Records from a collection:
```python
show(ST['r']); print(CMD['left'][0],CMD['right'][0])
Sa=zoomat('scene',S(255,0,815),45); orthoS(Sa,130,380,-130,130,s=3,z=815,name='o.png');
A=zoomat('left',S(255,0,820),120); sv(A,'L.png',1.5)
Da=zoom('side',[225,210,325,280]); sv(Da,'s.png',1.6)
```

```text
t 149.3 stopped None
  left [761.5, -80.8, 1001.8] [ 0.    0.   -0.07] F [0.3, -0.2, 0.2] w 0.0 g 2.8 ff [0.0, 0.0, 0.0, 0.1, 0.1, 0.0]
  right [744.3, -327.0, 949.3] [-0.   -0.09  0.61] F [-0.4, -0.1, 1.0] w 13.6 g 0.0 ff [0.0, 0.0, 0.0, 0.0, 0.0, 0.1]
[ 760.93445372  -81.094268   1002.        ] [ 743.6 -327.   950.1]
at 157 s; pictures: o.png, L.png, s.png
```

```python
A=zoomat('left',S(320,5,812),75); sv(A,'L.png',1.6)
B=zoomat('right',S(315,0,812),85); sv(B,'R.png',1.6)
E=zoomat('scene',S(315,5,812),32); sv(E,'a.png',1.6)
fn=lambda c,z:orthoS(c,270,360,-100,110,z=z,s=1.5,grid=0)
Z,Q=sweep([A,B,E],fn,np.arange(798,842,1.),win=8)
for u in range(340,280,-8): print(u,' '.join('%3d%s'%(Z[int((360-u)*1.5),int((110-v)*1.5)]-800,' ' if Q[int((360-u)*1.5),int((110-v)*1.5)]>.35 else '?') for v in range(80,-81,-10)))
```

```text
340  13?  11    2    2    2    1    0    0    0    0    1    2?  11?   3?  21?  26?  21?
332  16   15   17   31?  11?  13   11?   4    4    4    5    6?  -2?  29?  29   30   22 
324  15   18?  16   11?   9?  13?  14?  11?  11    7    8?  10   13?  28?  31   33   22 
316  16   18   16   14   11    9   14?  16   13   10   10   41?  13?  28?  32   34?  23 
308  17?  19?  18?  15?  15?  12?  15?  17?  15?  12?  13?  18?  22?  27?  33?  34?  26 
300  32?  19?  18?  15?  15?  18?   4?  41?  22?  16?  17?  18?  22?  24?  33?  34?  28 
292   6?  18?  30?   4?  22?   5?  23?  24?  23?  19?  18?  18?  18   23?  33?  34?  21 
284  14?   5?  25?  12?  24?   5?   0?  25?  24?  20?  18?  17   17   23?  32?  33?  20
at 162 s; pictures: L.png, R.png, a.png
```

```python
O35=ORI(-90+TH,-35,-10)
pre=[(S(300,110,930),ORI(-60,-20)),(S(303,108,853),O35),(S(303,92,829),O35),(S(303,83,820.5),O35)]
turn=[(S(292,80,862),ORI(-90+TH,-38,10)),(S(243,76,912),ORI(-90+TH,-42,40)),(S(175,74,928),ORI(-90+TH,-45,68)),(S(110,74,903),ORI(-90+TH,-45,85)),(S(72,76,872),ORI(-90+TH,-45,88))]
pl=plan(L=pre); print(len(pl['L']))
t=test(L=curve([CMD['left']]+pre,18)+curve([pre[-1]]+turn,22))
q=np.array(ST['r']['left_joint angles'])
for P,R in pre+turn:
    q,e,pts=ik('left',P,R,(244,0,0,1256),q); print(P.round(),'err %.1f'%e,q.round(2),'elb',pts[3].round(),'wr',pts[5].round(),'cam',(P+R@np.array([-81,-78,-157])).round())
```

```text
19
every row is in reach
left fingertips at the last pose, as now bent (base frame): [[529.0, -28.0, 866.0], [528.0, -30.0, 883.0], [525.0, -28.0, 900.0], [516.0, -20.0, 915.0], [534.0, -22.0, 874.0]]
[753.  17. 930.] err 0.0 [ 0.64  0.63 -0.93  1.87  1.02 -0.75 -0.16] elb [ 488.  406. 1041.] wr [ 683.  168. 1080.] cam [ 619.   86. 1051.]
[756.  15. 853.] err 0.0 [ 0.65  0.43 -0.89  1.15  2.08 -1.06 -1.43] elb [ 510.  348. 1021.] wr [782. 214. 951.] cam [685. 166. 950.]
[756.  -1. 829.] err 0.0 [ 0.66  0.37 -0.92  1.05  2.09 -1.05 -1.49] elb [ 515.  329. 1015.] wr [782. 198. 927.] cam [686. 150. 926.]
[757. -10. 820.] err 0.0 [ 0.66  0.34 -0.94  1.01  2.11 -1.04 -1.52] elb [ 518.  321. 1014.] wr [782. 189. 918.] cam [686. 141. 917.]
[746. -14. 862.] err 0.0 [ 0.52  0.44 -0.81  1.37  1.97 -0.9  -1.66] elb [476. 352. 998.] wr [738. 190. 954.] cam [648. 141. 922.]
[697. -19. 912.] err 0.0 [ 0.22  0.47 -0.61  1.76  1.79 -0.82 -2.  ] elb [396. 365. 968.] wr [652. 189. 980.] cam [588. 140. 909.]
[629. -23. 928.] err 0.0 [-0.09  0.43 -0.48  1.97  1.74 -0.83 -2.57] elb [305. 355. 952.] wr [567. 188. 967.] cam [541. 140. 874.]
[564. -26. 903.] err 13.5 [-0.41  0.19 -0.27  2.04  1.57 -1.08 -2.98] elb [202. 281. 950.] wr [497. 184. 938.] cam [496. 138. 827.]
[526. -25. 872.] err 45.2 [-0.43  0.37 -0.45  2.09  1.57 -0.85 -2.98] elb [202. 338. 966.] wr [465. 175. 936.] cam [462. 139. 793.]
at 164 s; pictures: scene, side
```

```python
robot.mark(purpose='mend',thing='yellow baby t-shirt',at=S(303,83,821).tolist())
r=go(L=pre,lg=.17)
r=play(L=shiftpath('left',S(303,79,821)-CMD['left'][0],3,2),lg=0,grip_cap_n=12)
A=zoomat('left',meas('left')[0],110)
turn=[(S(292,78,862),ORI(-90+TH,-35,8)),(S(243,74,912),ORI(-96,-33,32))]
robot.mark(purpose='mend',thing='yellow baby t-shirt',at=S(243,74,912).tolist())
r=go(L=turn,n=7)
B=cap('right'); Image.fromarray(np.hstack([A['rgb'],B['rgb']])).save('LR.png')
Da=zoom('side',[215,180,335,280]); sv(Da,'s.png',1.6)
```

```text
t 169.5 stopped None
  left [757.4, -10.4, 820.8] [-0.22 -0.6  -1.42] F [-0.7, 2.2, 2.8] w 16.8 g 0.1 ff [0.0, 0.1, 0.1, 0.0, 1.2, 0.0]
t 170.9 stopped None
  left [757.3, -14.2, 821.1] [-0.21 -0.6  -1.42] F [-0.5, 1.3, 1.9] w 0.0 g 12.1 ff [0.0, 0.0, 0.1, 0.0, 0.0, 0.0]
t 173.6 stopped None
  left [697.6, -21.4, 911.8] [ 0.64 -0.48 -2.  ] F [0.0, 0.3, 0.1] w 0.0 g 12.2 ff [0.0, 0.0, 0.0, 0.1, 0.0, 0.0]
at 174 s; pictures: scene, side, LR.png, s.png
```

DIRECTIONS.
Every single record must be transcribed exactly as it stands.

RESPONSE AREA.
```python
show(ST['r']); print(CMD['left'][0],CMD['right'][0])
Sa=zoomat('scene',S(255,0,815),45); orthoS(Sa,130,380,-130,130,s=3,z=815,name='o.png');
A=zoomat('left',S(255,0,820),120); sv(A,'L.png',1.5)
Da=zoom('side',[225,210,325,280]); sv(Da,'s.png',1.6)
```

```text
t 149.3 stopped None
  left [761.5, -80.8, 1001.8] [ 0.    0.   -0.07] F [0.3, -0.2, 0.2] w 0.0 g 2.8 ff [0.0, 0.0, 0.0, 0.1, 0.1, 0.0]
  right [744.3, -327.0, 949.3] [-0.   -0.09  0.61] F [-0.4, -0.1, 1.0] w 13.6 g 0.0 ff [0.0, 0.0, 0.0, 0.0, 0.0, 0.1]
[ 760.93445372  -81.094268   1002.        ] [ 743.6 -327.   950.1]
at 157 s; pictures: o.png, L.png, s.png
```

```python
A=zoomat('left',S(320,5,812),75); sv(A,'L.png',1.6)
B=zoomat('right',S(315,0,812),85); sv(B,'R.png',1.6)
E=zoomat('scene',S(315,5,812),32); sv(E,'a.png',1.6)
fn=lambda c,z:orthoS(c,270,360,-100,110,z=z,s=1.5,grid=0)
Z,Q=sweep([A,B,E],fn,np.arange(798,842,1.),win=8)
for u in range(340,280,-8): print(u,' '.join('%3d%s'%(Z[int((360-u)*1.5),int((110-v)*1.5)]-800,' ' if Q[int((360-u)*1.5),int((110-v)*1.5)]>.35 else '?') for v in range(80,-81,-10)))
```

```text
340  13?  11    2    2    2    1    0    0    0    0    1    2?  11?   3?  21?  26?  21?
332  16   15   17   31?  11?  13   11?   4    4    4    5    6?  -2?  29?  29   30   22 
324  15   18?  16   11?   9?  13?  14?  11?  11    7    8?  10   13?  28?  31   33   22 
316  16   18   16   14   11    9   14?  16   13   10   10   41?  13?  28?  32   34?  23 
308  17?  19?  18?  15?  15?  12?  15?  17?  15?  12?  13?  18?  22?  27?  33?  34?  26 
300  32?  19?  18?  15?  15?  18?   4?  41?  22?  16?  17?  18?  22?  24?  33?  34?  28 
292   6?  18?  30?   4?  22?   5?  23?  24?  23?  19?  18?  18?  18   23?  33?  34?  21 
284  14?   5?  25?  12?  24?   5?   0?  25?  24?  20?  18?  17   17   23?  32?  33?  20
at 162 s; pictures: L.png, R.png, a.png
```

```python
O35=ORI(-90+TH,-35,-10)
pre=[(S(300,110,930),ORI(-60,-20)),(S(303,108,853),O35),(S(303,92,829),O35),(S(303,83,820.5),O35)]
turn=[(S(292,80,862),ORI(-90+TH,-38,10)),(S(243,76,912),ORI(-90+TH,-42,40)),(S(175,74,928),ORI(-90+TH,-45,68)),(S(110,74,903),ORI(-90+TH,-45,85)),(S(72,76,872),ORI(-90+TH,-45,88))]
pl=plan(L=pre); print(len(pl['L']))
t=test(L=curve([CMD['left']]+pre,18)+curve([pre[-1]]+turn,22))
q=np.array(ST['r']['left_joint angles'])
for P,R in pre+turn:
    q,e,pts=ik('left',P,R,(244,0,0,1256),q); print(P.round(),'err %.1f'%e,q.round(2),'elb',pts[3].round(),'wr',pts[5].round(),'cam',(P+R@np.array([-81,-78,-157])).round())
```

```text
19
every row is in reach
left fingertips at the last pose, as now bent (base frame): [[529.0, -28.0, 866.0], [528.0, -30.0, 883.0], [525.0, -28.0, 900.0], [516.0, -20.0, 915.0], [534.0, -22.0, 874.0]]
[753.  17. 930.] err 0.0 [ 0.64  0.63 -0.93  1.87  1.02 -0.75 -0.16] elb [ 488.  406. 1041.] wr [ 683.  168. 1080.] cam [ 619.   86. 1051.]
[756.  15. 853.] err 0.0 [ 0.65  0.43 -0.89  1.15  2.08 -1.06 -1.43] elb [ 510.  348. 1021.] wr [782. 214. 951.] cam [685. 166. 950.]
[756.  -1. 829.] err 0.0 [ 0.66  0.37 -0.92  1.05  2.09 -1.05 -1.49] elb [ 515.  329. 1015.] wr [782. 198. 927.] cam [686. 150. 926.]
[757. -10. 820.] err 0.0 [ 0.66  0.34 -0.94  1.01  2.11 -1.04 -1.52] elb [ 518.  321. 1014.] wr [782. 189. 918.] cam [686. 141. 917.]
[746. -14. 862.] err 0.0 [ 0.52  0.44 -0.81  1.37  1.97 -0.9  -1.66] elb [476. 352. 998.] wr [738. 190. 954.] cam [648. 141. 922.]
[697. -19. 912.] err 0.0 [ 0.22  0.47 -0.61  1.76  1.79 -0.82 -2.  ] elb [396. 365. 968.] wr [652. 189. 980.] cam [588. 140. 909.]
[629. -23. 928.] err 0.0 [-0.09  0.43 -0.48  1.97  1.74 -0.83 -2.57] elb [305. 355. 952.] wr [567. 188. 967.] cam [541. 140. 874.]
[564. -26. 903.] err 13.5 [-0.41  0.19 -0.27  2.04  1.57 -1.08 -2.98] elb [202. 281. 950.] wr [497. 184. 938.] cam [496. 138. 827.]
[526. -25. 872.] err 45.2 [-0.43  0.37 -0.45  2.09  1.57 -0.85 -2.98] elb [202. 338. 966.] wr [465. 175. 936.] cam [462. 139. 793.]
at 164 s; pictures: scene, side
```

```python
robot.mark(purpose='mend',thing='yellow baby t-shirt',at=S(303,83,821).tolist())
r=go(L=pre,lg=.17)
r=play(L=shiftpath('left',S(303,79,821)-CMD['left'][0],3,2),lg=0,grip_cap_n=12)
A=zoomat('left',meas('left')[0],110)
turn=[(S(292,78,862),ORI(-90+TH,-35,8)),(S(243,74,912),ORI(-96,-33,32))]
robot.mark(purpose='mend',thing='yellow baby t-shirt',at=S(243,74,912).tolist())
r=go(L=turn,n=7)
B=cap('right'); Image.fromarray(np.hstack([A['rgb'],B['rgb']])).save('LR.png')
Da=zoom('side',[215,180,335,280]); sv(Da,'s.png',1.6)
```

```text
t 169.5 stopped None
  left [757.4, -10.4, 820.8] [-0.22 -0.6  -1.42] F [-0.7, 2.2, 2.8] w 16.8 g 0.1 ff [0.0, 0.1, 0.1, 0.0, 1.2, 0.0]
t 170.9 stopped None
  left [757.3, -14.2, 821.1] [-0.21 -0.6  -1.42] F [-0.5, 1.3, 1.9] w 0.0 g 12.1 ff [0.0, 0.0, 0.1, 0.0, 0.0, 0.0]
t 173.6 stopped None
  left [697.6, -21.4, 911.8] [ 0.64 -0.48 -2.  ] F [0.0, 0.3, 0.1] w 0.0 g 12.2 ff [0.0, 0.0, 0.0, 0.1, 0.0, 0.0]
at 174 s; pictures: scene, side, LR.png, s.png
```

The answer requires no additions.